LGBTQ people have become by necessity pretty skilled at this, but if you’re in need of ideas, Washington, D.C.’s Pride celebrations this past weekend offered a few examples of what queer space–making can look like.
At the Booty Rex party on Friday, an annual event centered on queer women and gender-diverse folks, revelers flowed between gyrating LED-lit hula-hoopers on the top floor and screamed Alanis Morissette choruses on the bottom. It was by far the most colorful and unapologetically queer party this white, gay cisgender man has ever attended; as such, it felt like an essential island of inclusion during a Pride weekend packed with events usually designed by and/or for people like me. Then there was the TNX dance party, in which the queer art of annexing unlikely spaces as our own was carried out in a stiflingly hot warehouse in the Ivy City neighborhood. As stomping feet raised dust from the floor and kaleidoscopic lights ricocheted from concrete to steel, shirts came off—and a short woman wearing a backpack and declaring herself a dominatrix offered spankings to men who were very clearly the “sinners” she accused them of being.
Also prowling the room that night was a person dressed as the Babadook, which was not only an amazing club look but also a helpful reminder that queer space doesn’t always need to be physical. We can just as well carve out space in the culture, transforming innocent bystanders into icons and works of art into sites of communal celebration with no cover charge.
If the party scene isn’t your thing, perhaps you’ll find inspiration in the pop-up exhibition of LGBTQ “treasures” at the Library of Congress, which one attendee described as being the obvious work of a bunch of “queer nerds” happily showing off at an institution that “Trump probably doesn’t even know exists.” Also worth considering is the way participants in the National Equality March for Unity and Pride on Sunday, needing a break from the punishing summer sun, turned all manner of “straight” D.C. cafes and restaurants into temporary gay bars and community centers just through the force of their combined presence and visibility.
Parades and demonstrations are, of course, a classic way of claiming space, as bodies, slogans, and symbols inflate to fill the corridors of towns and cities. The official Capital Pride parade did this on Saturday—as did the “No Justice No Pride” protest that forced it to reroute. Political critique is an essential form of queer space-making, particularly for a movement that can feel increasingly pasted over with corporate branding and disconnected from the riotous, liberational impulses that forged a path for it in the first place. That such critique can be complex and uncomfortable to navigate does not negate the incredible value of its existence.
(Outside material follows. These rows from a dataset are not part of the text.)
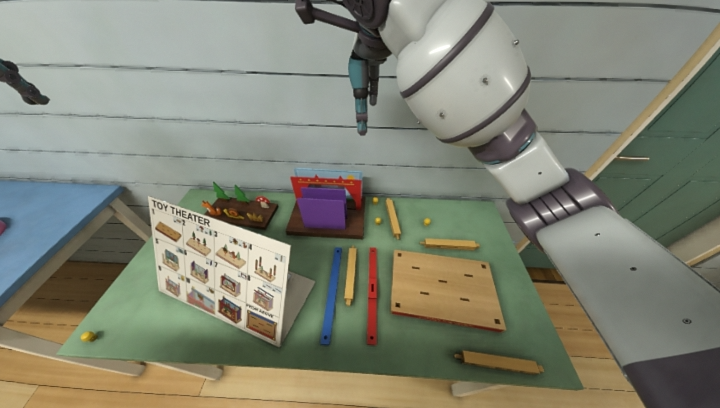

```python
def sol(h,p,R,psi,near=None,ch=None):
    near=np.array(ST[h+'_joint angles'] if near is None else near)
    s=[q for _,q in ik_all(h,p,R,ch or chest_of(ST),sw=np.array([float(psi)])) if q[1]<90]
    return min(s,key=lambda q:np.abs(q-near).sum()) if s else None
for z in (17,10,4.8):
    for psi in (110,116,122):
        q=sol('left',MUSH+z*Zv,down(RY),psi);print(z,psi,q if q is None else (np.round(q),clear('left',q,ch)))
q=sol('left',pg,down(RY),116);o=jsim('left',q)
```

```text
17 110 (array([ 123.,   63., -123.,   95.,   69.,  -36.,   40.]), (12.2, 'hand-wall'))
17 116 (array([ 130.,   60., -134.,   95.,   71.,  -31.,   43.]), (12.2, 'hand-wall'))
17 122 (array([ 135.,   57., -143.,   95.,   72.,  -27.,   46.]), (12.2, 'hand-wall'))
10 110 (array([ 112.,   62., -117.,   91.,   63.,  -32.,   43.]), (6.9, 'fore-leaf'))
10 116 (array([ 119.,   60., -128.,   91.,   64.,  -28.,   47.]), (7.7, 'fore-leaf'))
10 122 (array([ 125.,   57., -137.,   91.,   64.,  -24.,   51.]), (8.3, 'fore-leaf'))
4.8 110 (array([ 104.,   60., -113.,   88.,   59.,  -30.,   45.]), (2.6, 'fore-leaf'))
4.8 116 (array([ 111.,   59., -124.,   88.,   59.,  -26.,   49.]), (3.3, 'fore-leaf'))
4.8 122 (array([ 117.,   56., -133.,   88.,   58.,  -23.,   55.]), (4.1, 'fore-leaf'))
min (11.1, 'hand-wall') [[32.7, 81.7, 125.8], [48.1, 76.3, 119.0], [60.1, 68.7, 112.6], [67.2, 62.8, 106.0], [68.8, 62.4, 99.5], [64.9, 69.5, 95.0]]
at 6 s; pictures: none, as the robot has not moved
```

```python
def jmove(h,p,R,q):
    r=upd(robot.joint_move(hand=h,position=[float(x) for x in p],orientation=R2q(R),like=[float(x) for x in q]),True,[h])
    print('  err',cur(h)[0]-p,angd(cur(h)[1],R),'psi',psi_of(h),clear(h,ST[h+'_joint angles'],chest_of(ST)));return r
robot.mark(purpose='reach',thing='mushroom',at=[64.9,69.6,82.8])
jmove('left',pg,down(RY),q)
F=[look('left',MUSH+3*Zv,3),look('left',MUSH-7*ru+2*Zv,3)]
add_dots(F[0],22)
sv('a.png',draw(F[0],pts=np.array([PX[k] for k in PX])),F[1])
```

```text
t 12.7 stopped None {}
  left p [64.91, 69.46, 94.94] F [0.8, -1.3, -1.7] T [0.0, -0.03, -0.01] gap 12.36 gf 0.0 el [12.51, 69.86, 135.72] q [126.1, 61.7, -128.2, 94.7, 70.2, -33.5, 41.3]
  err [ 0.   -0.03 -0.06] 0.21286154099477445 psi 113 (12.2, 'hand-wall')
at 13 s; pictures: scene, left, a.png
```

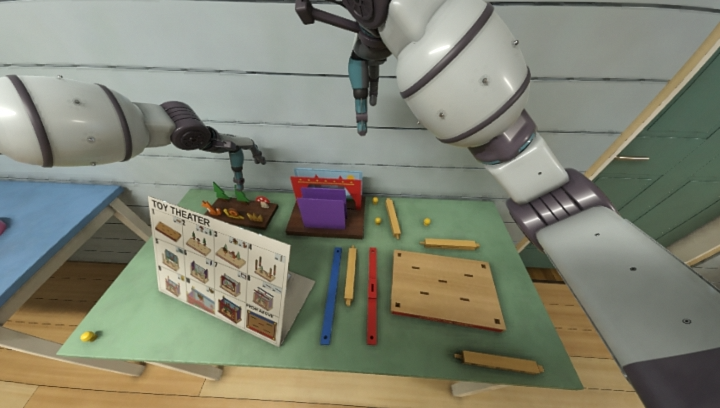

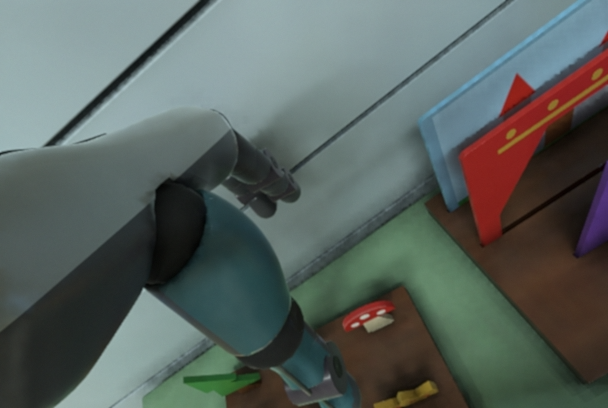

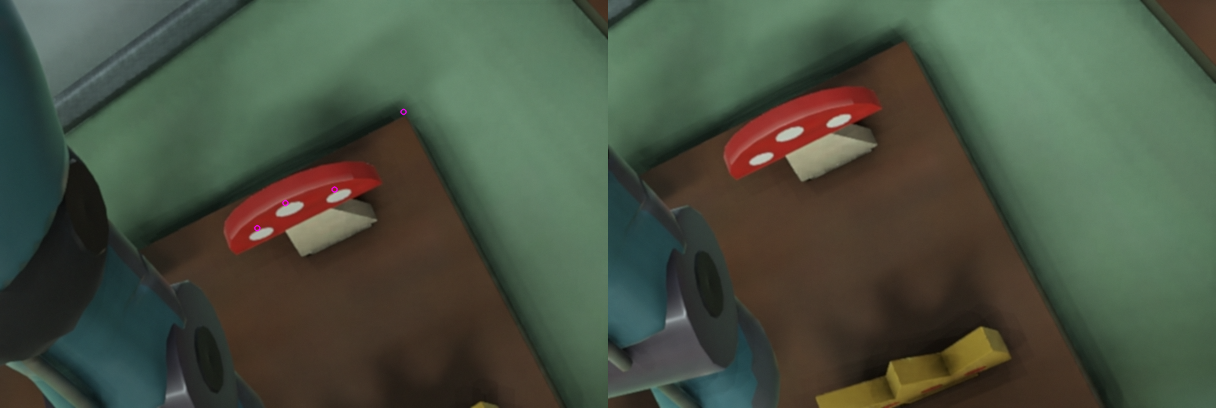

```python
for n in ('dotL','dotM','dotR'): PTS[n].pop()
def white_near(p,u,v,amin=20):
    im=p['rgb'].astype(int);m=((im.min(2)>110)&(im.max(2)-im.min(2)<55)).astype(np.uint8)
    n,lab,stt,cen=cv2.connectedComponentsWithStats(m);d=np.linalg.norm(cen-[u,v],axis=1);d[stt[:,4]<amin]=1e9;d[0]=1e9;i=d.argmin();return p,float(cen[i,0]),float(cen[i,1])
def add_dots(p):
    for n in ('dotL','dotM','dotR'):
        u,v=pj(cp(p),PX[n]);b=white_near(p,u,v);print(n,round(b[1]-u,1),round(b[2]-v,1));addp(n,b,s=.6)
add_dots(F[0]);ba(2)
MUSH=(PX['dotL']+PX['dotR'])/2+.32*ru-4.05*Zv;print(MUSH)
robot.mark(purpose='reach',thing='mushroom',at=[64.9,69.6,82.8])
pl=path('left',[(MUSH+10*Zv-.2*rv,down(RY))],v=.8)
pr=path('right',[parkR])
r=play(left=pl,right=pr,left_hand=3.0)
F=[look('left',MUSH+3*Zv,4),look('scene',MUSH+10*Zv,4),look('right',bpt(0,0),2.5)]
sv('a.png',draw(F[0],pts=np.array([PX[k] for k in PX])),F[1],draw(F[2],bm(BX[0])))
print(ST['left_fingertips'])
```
And anyway, not all queer spaces need to be comfortable. At least not for everyone. As a friend and I walked around D.C. this weekend, he pointed out with a chuckle that there were clearly straight tourists in town who came to visit somber spaces of nationalism and historic importance, only to be greeted by more queers than they probably thought existed taking up space far beyond the confines of “our” blocks and bars. Some of these folks, we sensed, were not pleased by this. Alas. Pride season is about celebrating existence; but after Pulse, it will be tinged by the knowledge that the spaces where, as Darcel put it, we might expect to exist most fully can easily be ripped, along with our sisters and brothers, from our hands. We’ll make new homes—we always do. But that trauma will never dissipate entirely. If we can learn to live with it, the tourists can learn to share.